Saturday, February 4, 2023

US: Treasury intervenes with measures and protects against default

WASHINGTON ( Associated Press) – The US government slammed into its debt limit on Thursday, prompting the Treasury Department to take “extraordinary” accounting steps to avoid default, but friction between President Joe Biden and House Republicans over the issue worries. Shows whether the United States can survive this. Economic Crisis.

The Treasury Department said in a letter to congressional leaders that it had begun taking “extraordinary measures” as the government reached the limit of its legal borrowing capacity of $31.38 trillion. The artificially imposed debt ceiling has been increased almost 80 times since the 1960s.

Treasury Secretary Janet Yellen wrote in the letter, “I respectfully ask Congress to act swiftly to protect the full faith and credit of the United States of America.”

So far markets have remained calm as the government can now rely on the accounting maneuver to keep operating, and any threat to the economy will be many months away. Many analysts, despite their fears, assume that the deal will happen.

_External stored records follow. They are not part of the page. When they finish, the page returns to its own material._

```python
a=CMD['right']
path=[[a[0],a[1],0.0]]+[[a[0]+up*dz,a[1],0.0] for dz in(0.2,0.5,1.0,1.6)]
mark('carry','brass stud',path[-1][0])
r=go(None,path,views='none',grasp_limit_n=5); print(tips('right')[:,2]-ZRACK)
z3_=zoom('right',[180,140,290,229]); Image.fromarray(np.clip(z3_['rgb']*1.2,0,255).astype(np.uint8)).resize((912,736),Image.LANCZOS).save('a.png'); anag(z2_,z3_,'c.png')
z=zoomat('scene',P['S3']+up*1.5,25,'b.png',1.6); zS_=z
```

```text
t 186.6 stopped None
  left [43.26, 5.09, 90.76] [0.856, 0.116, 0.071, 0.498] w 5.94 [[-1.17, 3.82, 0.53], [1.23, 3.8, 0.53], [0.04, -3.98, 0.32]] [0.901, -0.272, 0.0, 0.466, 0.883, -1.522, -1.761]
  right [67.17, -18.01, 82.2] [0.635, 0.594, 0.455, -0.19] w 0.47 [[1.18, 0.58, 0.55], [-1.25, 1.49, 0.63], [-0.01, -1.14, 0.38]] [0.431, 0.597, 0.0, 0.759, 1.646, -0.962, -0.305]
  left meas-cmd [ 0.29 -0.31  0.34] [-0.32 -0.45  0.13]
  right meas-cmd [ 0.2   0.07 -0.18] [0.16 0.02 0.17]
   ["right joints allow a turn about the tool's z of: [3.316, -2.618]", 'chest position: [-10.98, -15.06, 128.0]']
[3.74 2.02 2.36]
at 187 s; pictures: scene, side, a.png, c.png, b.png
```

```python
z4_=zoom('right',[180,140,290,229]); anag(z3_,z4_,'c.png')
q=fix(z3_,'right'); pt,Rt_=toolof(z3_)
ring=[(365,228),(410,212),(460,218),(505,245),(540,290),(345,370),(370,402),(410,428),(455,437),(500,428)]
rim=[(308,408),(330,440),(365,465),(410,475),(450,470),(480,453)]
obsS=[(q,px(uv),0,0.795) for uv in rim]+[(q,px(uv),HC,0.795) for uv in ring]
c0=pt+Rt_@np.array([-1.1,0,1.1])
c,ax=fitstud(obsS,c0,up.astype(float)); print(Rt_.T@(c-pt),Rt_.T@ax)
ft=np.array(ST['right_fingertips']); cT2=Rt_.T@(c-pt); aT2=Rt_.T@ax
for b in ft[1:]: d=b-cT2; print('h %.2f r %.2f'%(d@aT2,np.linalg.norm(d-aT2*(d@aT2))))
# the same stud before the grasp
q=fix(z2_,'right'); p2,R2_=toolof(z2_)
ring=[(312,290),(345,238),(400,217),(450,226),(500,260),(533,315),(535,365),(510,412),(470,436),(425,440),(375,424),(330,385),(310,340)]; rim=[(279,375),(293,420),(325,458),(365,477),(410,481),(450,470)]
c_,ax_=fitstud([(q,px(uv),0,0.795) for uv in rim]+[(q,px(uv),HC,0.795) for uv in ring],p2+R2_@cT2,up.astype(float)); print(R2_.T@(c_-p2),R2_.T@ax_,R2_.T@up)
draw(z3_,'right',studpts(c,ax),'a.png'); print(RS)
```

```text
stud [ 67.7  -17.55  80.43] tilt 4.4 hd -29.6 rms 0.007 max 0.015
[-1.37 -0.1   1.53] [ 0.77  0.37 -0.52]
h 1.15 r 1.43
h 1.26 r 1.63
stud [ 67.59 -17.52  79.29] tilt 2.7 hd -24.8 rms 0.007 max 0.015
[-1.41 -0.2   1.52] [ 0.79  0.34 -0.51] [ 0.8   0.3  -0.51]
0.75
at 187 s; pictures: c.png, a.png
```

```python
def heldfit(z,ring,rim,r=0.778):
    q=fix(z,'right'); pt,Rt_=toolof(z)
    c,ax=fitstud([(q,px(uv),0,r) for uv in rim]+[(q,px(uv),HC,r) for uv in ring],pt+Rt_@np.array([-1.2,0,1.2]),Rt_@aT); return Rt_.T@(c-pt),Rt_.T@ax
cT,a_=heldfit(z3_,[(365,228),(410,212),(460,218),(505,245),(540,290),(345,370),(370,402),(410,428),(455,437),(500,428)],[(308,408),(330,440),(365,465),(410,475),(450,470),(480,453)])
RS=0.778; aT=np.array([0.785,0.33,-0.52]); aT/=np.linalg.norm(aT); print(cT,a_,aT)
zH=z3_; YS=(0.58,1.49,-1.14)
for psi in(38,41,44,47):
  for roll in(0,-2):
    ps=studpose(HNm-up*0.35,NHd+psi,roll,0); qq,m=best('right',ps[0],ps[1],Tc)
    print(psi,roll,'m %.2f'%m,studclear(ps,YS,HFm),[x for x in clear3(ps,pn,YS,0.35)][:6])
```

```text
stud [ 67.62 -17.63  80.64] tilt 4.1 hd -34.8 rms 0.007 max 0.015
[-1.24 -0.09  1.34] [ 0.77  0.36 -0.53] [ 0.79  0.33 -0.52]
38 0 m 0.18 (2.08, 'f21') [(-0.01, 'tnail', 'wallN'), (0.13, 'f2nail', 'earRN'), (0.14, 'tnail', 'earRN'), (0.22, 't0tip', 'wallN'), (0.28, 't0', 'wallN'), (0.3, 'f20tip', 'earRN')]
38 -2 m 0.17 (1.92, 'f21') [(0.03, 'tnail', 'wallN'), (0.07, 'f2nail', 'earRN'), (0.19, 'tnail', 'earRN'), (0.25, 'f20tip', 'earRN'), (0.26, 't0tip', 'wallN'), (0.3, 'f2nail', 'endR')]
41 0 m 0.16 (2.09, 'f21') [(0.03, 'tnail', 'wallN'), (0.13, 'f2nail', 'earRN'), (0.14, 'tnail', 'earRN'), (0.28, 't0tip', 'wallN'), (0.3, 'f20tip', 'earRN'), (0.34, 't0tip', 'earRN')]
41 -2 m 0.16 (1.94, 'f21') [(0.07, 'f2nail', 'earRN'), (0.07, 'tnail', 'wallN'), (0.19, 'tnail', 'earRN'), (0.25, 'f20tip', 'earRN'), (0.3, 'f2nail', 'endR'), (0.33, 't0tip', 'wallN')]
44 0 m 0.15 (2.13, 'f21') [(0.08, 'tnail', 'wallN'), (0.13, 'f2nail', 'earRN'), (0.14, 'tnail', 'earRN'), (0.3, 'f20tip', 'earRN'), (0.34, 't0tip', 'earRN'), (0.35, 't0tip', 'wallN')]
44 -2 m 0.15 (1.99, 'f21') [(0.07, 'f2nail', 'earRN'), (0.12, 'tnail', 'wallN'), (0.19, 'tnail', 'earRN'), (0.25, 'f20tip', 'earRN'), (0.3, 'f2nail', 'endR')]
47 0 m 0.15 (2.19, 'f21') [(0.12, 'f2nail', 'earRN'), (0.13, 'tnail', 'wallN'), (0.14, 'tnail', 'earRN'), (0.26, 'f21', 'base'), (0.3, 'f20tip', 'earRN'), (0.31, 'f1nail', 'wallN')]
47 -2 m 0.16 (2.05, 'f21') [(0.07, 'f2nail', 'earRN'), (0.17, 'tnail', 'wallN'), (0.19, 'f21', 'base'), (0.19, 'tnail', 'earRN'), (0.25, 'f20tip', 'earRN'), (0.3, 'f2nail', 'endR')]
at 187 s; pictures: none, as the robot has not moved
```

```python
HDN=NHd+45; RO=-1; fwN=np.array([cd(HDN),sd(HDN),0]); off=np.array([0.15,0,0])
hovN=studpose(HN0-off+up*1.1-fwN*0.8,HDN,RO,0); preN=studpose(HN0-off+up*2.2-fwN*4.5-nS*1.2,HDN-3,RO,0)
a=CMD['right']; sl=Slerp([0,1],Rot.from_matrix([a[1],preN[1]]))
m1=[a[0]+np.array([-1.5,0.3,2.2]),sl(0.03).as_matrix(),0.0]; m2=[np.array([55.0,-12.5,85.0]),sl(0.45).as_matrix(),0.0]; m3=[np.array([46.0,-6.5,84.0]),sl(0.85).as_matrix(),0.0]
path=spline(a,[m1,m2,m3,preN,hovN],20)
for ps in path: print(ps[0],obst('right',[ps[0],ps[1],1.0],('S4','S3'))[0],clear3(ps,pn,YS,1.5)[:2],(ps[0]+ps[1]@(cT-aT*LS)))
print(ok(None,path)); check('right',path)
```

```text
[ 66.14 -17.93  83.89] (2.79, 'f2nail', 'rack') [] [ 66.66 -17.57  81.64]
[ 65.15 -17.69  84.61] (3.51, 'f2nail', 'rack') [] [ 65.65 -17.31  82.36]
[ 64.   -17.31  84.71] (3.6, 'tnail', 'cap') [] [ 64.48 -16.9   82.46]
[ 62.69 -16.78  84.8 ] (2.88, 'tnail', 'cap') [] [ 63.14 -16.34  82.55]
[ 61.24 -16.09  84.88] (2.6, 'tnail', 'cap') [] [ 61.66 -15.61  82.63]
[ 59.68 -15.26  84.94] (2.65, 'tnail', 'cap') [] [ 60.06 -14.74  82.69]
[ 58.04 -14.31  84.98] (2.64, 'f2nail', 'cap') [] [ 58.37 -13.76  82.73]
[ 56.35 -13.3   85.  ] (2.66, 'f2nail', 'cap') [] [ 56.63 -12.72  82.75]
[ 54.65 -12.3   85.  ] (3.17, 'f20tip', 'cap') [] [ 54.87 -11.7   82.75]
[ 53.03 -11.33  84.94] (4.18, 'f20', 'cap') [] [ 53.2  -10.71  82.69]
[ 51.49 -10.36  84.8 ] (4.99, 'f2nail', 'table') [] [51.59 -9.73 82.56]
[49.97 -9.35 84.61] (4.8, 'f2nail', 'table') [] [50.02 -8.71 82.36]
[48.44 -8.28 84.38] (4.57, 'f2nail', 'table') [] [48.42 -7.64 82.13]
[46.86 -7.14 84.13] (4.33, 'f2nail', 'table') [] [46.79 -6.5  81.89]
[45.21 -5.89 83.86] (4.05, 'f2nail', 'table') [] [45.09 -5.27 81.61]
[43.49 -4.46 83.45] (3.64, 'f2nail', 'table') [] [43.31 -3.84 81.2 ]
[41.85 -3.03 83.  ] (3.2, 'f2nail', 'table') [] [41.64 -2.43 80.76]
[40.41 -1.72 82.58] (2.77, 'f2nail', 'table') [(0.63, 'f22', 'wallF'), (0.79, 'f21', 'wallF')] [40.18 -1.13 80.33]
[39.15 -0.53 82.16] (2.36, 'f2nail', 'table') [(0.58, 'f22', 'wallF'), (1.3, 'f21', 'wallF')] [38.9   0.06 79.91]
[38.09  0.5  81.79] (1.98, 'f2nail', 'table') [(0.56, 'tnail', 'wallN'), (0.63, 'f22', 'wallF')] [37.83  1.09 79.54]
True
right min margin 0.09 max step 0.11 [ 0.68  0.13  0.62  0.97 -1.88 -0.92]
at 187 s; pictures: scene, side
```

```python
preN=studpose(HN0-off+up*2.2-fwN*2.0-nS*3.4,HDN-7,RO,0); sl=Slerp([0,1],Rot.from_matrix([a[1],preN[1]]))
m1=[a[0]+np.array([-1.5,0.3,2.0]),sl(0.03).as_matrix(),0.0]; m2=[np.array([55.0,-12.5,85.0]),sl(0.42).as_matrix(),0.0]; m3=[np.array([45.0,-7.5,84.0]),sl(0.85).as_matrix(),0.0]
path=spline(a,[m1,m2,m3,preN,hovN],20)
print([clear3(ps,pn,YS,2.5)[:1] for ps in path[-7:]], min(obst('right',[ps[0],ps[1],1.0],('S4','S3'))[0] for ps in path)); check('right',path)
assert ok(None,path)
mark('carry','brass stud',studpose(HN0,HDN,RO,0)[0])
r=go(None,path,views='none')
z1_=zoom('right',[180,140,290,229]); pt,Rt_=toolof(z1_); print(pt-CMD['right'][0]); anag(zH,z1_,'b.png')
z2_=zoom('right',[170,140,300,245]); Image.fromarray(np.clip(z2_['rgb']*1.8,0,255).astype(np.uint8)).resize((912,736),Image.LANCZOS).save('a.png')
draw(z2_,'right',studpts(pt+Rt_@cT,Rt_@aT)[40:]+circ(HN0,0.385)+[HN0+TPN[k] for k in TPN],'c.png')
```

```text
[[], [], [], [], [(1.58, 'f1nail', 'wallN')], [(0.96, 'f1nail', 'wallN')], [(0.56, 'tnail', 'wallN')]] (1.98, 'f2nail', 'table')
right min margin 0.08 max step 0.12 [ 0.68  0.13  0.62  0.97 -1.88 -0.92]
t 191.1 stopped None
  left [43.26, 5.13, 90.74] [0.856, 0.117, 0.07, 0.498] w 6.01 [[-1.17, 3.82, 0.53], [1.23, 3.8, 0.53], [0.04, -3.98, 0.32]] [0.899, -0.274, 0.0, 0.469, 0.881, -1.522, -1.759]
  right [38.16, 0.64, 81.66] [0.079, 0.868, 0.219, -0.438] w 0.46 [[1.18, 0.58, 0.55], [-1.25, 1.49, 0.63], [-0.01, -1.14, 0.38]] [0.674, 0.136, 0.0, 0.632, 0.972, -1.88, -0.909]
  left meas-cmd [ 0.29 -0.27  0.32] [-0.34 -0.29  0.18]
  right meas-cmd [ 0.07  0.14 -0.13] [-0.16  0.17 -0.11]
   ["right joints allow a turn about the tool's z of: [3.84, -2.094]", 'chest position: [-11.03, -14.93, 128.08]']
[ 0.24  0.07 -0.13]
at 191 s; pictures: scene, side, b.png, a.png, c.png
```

But this particular moment seems more tense than other similar occasions because of differences between Biden and the new Speaker of the House of Representatives, Kevin McCarthy, who heads a strong Republican caucus.

These differences raise the risk that governments will default on their fiscal obligations for political reasons, a problem that will roil financial markets and, if left unchecked, could push the world’s largest economy into a recession that could Totally avoidable so far.

Biden and McCarthy have several months to reach an agreement while the Treasury Department implements measures to keep the government running until at least June. But partisan animosity that has been building for years has led to conflicting demands that threaten lawmakers’ ability to cooperate and fulfill a fundamental duty.

Biden insists on a “clean” debt ceiling increase to meet current fiscal obligations, refusing to even talk to Republicans. McCarthy called for talks that he believed would cut spending. It is unclear how much he wants to cut and whether his fellow Republicans will accept any deal after a contentious start to the session that required 15 rounds of voting to elect McCarthy as speaker.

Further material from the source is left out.